АКАДЕМИЧЕСКАЯ НАХОДКА
Одна из учениц академика М.В.Нечкиной (кажется, Р.Киреева) обнаружила в архиве некий важный документ декабристского движения и принесла его показать Милице Васильевне. Та разохалась: «Это чрезвычайно важная находка! Ее немедленно следует опубликовать!» Публикация была подготовлена со всеми должными комментариями и сдана в научный журнал.
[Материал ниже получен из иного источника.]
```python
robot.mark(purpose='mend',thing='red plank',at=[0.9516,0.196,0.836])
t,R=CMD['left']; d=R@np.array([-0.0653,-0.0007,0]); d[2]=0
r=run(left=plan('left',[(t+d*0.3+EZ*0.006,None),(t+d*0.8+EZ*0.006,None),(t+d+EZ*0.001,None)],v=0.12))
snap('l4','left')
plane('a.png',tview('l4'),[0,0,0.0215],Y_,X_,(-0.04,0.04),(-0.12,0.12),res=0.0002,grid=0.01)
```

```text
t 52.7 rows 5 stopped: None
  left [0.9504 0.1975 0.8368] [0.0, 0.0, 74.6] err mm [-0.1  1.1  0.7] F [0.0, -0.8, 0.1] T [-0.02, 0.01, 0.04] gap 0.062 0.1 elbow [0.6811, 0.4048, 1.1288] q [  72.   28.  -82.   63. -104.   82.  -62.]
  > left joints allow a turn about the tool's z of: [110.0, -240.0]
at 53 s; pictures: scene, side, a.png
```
Однако рецензенты вынуждены были ее отвергнуть на том основании, что этот документ еще в 20-е годы был уже издан и прокомментирован... М.В.Нечкиной.
ИСТОРИЧЕСКИЕ ФАКТЫ
Милица Васильевна как-то рассказала мне историю восстановления духовных учебных заведений. В конце войны, когда церковь укрепила свой авторитет пожертвованиями в Фонд обороны, у тогдашнего патриарха Сергия состоялся необычный разговор со Сталиным. «У нас осталось совсем немного священнослужителей и мы просим разрешить открытие семинарии и академии для подготовки необходимой смены». — «Что же вы нэ убэрэгли свои кадры?! — «Растаскивают, Иосиф Виссарионович!» — «Как так растаскивают?» — «Да вот, готовили мы одного в епископы, а он стал Верховным главнокомандующим!» — «Ха-ха! Разрэшаю!»
Один высокий духовный иерарх, которому я пересказал эту историю, подтвердил ее достоверность.
ГОЛОСОВАТЬ НАДО УМЕЮЧИ
Запомнилось первое Общее собрание академии после избрания академика Анатолия Петровича Александрова президентом. Собрание проходило в Доме ученых, и по его программе потребовалось голосование с подсчетом голосов академиков. Для подсчета были назначены три выдающихся академика. Правую сторону считал С.Л.Соболев, левую — Г.И.Будкер, галерку — уже не помню кто. Считали, потом для верности пересчитывали. У всех сошлось, а у Соболева получились разные цифры. Александров отечески журит Соболева: «Что же это вы? Выдающийся математик, а считать не научились!» Соболев оправдывается: «Анатолий Петроввич! Видите ли, некоторые академики так неаккуратно голосуют, что невозможно понять, то ли они голосуют, то ли за голову держатся». Александров: «Товарищи академики! очень прошу вас в момент голосования держаться не за голову, а за любое другое место!»
А ТЕМА ВСЕГДА НАЙДЕТСЯ
Член-корреспондент Исаак Абрамович Казарновский был яростным противником всяческих лженаучных проявлений, когда в моду стали входить разные экстрасенсы и прочие предтечи чумаков и кашпировских. произнес он с трибуны Общего собрания очередную гневнуб речь, которая побудила А.П.Александрова к воспоминаниям:
— Были у меня две сестры немного постарше меня. И эдак в 1912-м заразились они модным тогда поветрием столоверчения. Прибегают однажды и с восторгом рассказывают отцу: «Папа! Мы сегодня целый час разговаривали с духом Льва Толстого!» Отец на это сказал: «Я вполне допускаю существование духов. Следовательно, допускаю и существование духа Льва Толстого. Но я даже вообразить не могу, о чем целый час дух Льва Николаевича мог с вами, дурами, разговаривать».